Dancing at the Majestic Hotel to "Nightime in Old Shanghai" by Whitey Smith
Yesterday I noticed a blog that referenced my book Shanghai's Dancing World along with some other clips and images of 1920s-30s Shanghai (the blogger also had some nice things to say about an interview podcast I participated in for the Shanghai Lit Fest in March 2010, which I greatly appreciated). Among them was a British Movietone Newsreel from 1929 showing elegantly dressed Chinese couples in a garden cafe dancing to a Western jazz orchestra. I immediately recognized it as the Majestic Hotel outdoor garden (I am not quite 100 percent sure of this, but sure enough to make that claim) and the orchestra would be Whitey Smith's, even though the conductor's head is cut off in the clip (you can see his body and up to his neck, but I couldn't identify him as Smith). Whitey features prominently in my book, and most of the information I found about him comes from his own memoir, I Didn't Make a Million.
Here is a photo of the clover-leaf-shaped Majestic Hotel Ballroom, where Whitey Smith and his orchestra performed in the late 1920s. It was considered by many to be the finest ballroom in all of Asia. Unfortunately the hotel was closed for business and eventually torn down along with its ballroom in the early 1930s. The space it occupied is where the Westgate Mall (meilongzhen guangchang) is today, on the corner of Jiangning and Nanjing West Roads.
Whitey Smith came to Shanghai in 1922 after being recruited by Louis Ladow, an American nightclub owner who was building the Carlton Cafe, then touted as the finest ballroom in the city. It was soon surpassed by both the Astor House Hotel, which renovated its ballroom in the early 1920s in light of the Jazz Age, and by the Majestic Hotel Ballroom which opened in 1925-6. Whitey was one of the earliest American jazz musicians to play in Shanghai, and he eventually played in all three of these ballrooms, as well as the famed Paramount Ballroom in the 1930s. He was one of the most loved jazz musicians in China between the 1920s and 1930s, as both his own book and many other records from the era attest.

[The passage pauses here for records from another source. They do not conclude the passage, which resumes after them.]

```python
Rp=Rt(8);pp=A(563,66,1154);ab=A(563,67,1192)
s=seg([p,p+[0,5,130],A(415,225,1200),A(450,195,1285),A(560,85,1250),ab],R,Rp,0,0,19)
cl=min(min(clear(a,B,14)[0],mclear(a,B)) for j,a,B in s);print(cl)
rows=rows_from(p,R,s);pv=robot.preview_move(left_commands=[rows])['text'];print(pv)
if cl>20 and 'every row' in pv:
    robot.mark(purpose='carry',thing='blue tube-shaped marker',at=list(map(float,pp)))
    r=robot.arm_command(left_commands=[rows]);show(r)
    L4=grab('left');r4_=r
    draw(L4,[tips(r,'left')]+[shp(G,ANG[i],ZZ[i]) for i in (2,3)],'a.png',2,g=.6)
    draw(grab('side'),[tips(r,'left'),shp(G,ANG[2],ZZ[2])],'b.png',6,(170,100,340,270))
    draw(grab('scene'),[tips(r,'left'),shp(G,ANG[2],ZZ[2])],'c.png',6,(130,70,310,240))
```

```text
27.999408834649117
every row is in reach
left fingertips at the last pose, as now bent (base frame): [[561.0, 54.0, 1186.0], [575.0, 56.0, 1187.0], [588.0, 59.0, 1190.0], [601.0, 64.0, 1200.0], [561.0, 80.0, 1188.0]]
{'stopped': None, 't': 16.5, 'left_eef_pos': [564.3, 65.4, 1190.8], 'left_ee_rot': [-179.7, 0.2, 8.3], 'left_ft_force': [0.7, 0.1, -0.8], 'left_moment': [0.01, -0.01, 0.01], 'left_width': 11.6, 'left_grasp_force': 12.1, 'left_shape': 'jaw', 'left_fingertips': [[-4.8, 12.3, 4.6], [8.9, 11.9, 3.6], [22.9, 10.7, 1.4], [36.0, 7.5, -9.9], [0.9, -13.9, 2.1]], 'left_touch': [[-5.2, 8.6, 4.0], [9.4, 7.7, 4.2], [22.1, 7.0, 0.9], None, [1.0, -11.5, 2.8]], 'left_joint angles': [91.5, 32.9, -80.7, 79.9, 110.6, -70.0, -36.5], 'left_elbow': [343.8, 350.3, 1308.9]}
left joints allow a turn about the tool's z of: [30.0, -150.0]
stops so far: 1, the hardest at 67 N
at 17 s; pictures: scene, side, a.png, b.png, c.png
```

Here is a photo of Whitey Smith (fourth from left) and his all-American jazz orchestra, from the back cover inset of his book I Didn't Make a Million
The music that accompanied the British Movietone Newsreel posted on youtube was completely inappropriate for the clip, so I downloaded the video and cut a new one over Whitey Smith's song "Nightime in Old Shanghai."
You can watch this clip on my youtube site.
This is the same clip (I think--would have to check on this) that appears in a documentary film on old Shanghai called "The Dragon and the Eagle", where you can actually see Whitey Smith singing this song. I got the recording from an album called Oriental Illusions, a collection of old jazz tunes about the Far East. Smith made several recordings, though only this one survives (not entirely true actually, I also have one more song of his on tape which I got from a private collector).
Anyhow, I hope people can enjoy Whitey's song and by listening to it over the clip (which I had to repeat a few times as it was much shorter than the song) they will see how well it goes with the dancing.